I woke up this morning depressed, and THEN I looked at the headlines. I actually don't even have the will to pick a story and rail about anything. We're losing in Iraq, more of our guys are getting killed than ever, everyone in the world hates us, out political system is hopelessly screwed up, our Constitution is in tatters and George Bush is using those tatters to wipe his ass after he just shit across all our faces. The supreme court has gone totally conservative on everything except protecting said Constitution, and Roe v. Wade will fall before the end of Bush's presidency. We're going to get terror attacked again within the next five years, and with any luck it'll happen in Hollywood and take me with it. Happy Friday.

Wednesday, June 27, 2007

Congress issues meaningless subpoena 5 years too late.

This article on HuffPost:

http://www.huffingtonpost.com/huff-wires/20070627/eavesdropping-subpoenas/??

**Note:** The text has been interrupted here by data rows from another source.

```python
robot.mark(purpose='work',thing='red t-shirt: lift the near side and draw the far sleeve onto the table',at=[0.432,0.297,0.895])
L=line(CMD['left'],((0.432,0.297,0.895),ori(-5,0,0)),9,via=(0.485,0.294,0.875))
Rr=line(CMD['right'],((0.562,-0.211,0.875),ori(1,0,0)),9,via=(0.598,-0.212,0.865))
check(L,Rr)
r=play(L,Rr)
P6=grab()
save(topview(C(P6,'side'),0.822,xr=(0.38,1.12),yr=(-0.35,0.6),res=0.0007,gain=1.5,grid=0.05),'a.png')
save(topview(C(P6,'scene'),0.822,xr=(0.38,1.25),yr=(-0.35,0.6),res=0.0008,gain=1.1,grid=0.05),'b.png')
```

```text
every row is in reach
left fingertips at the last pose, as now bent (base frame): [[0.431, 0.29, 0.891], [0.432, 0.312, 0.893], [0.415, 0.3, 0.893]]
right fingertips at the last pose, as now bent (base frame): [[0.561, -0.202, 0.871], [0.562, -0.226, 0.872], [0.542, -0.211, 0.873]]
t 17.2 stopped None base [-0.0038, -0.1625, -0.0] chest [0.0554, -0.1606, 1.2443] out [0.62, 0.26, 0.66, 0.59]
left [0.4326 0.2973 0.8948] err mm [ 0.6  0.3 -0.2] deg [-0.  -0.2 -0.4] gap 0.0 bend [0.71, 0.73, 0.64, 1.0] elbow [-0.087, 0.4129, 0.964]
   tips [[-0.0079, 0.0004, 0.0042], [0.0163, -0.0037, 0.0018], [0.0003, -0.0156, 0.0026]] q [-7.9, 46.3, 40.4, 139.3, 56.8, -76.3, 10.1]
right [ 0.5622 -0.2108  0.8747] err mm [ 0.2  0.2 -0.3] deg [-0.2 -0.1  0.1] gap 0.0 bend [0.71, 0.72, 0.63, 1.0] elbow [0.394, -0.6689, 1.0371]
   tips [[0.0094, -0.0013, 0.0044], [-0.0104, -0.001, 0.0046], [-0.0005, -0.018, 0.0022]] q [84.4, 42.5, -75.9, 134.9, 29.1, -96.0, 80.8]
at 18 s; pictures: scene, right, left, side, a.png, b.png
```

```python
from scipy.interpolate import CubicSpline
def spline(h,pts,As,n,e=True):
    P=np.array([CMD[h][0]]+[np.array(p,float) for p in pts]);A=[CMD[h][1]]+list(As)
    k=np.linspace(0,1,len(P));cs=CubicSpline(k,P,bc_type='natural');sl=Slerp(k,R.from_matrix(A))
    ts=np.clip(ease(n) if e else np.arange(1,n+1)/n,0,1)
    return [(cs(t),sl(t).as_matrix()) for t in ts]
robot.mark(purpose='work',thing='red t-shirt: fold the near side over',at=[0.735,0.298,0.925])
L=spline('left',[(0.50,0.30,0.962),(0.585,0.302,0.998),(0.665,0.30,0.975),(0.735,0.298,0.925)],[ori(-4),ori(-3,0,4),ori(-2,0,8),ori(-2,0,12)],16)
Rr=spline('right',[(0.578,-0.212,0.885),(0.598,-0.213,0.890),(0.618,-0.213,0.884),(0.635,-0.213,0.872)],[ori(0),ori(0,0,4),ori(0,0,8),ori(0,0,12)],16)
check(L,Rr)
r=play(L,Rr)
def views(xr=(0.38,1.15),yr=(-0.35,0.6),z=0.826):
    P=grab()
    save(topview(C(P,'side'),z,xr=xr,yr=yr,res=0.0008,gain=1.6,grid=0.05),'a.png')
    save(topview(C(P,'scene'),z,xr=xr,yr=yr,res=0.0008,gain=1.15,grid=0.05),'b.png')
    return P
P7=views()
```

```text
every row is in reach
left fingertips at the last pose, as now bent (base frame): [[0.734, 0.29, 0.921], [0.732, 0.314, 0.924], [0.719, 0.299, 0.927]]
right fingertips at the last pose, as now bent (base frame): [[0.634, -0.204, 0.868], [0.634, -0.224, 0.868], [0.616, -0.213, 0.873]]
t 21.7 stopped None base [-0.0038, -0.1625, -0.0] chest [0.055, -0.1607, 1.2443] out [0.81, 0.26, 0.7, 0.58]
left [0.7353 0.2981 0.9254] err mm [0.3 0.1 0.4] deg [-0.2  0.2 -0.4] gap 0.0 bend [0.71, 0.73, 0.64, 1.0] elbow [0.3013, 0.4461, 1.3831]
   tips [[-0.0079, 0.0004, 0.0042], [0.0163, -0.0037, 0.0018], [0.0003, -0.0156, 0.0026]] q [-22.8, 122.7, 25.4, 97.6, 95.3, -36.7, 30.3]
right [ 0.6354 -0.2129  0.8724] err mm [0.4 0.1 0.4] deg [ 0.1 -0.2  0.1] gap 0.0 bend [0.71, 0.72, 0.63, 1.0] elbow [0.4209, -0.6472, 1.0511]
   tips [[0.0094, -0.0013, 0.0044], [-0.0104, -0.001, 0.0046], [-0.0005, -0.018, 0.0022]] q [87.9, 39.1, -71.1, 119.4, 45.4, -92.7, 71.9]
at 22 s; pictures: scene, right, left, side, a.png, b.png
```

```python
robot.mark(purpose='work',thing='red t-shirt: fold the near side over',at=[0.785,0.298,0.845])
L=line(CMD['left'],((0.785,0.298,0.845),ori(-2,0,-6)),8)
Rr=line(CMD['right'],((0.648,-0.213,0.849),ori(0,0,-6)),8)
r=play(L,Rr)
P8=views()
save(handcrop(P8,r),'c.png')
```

describes the subpoenas issued today by the congress for a whole slew of documents related to warrantless wiretapping, and other blatantly illegal programs employed by the administration during the war on terror.

First, I would point to the same insightful comment I posted a few days ago. Tying this up in the courts is, for the administration, just as good as killing the subpoenas. 2008 looms closer and closer, and all Bush et al has to do is get to the end of his term. It would take a fool to believe that these problems will follow him back to his ranch in Crawford, whence he will disappear in January '09, only to emerge for $250,000 speaking engagements in front of morons who worship him.

Goddamn I hate this guy.

The Washington Post on Cheney, Part 3

Here is the third part of that profile on Cheney:

http://blog.washingtonpost.com/cheney/chapters/leaving_no_tracks/index.html


Finally, here is some of the muckraking that ought to have been the standard for this entire run of articles. This section focuses on Cheney's continued and viscous attempts to undercut environmental regulations for the benefit of industry, particularly the energy industry.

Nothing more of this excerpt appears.